Fittingly, the first thing the audience is presented with is a proscenium and a closed curtain. After the logos, the curtain pulls away, drawing open the world of the film. Snyder announces right off of the bat that this will be a film of arch theatricality, of base emotions writ large. Indeed it is, but this is a film that, pardon the pun, pulls its punches. It’s various settings (asylum, brothel, battlefields) are never utilized for their dramatic potential; the cuts between the various levels of reality are never not jarring, always carrying the feeling that important plot level detail has been skipped. We’re meant to be digging further and further into the psyche of these imprisoned and abused young women and yet every fantasy sequence takes us further and further from them.
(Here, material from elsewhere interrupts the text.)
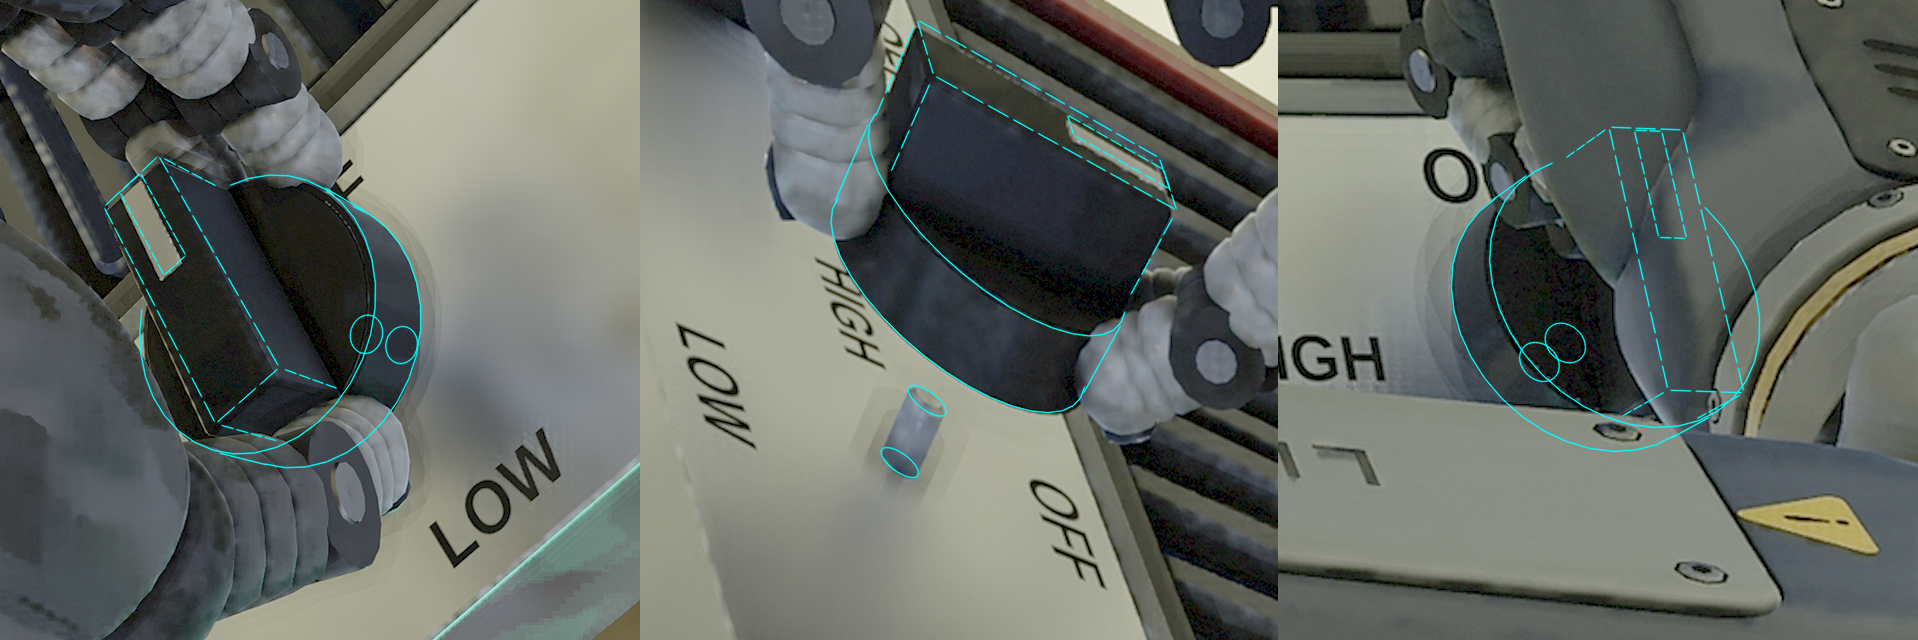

In the end, this is a film that wants to invite you to leer and then scold you for it. It’s a film that wants to sit on the surface level of “Isn’t that cool?” and then pretend that it’s all about “you being your own key to freeing yourself” or some such ponderous claptrap that fills the concluding voice-over. It wants to have its skimpily clothed warrior chicks and respect them too (a feat that wouldn't be impossible under more capable directorial hands), much like that doodling teen might be able to draw a girl, but might not have a clue about who she really is. Sucker Punch is just a sleazy exploitation film that thinks itself too serious and moralizing (or maybe just too big-budget) to have the convictions to stand behind its barely buried id.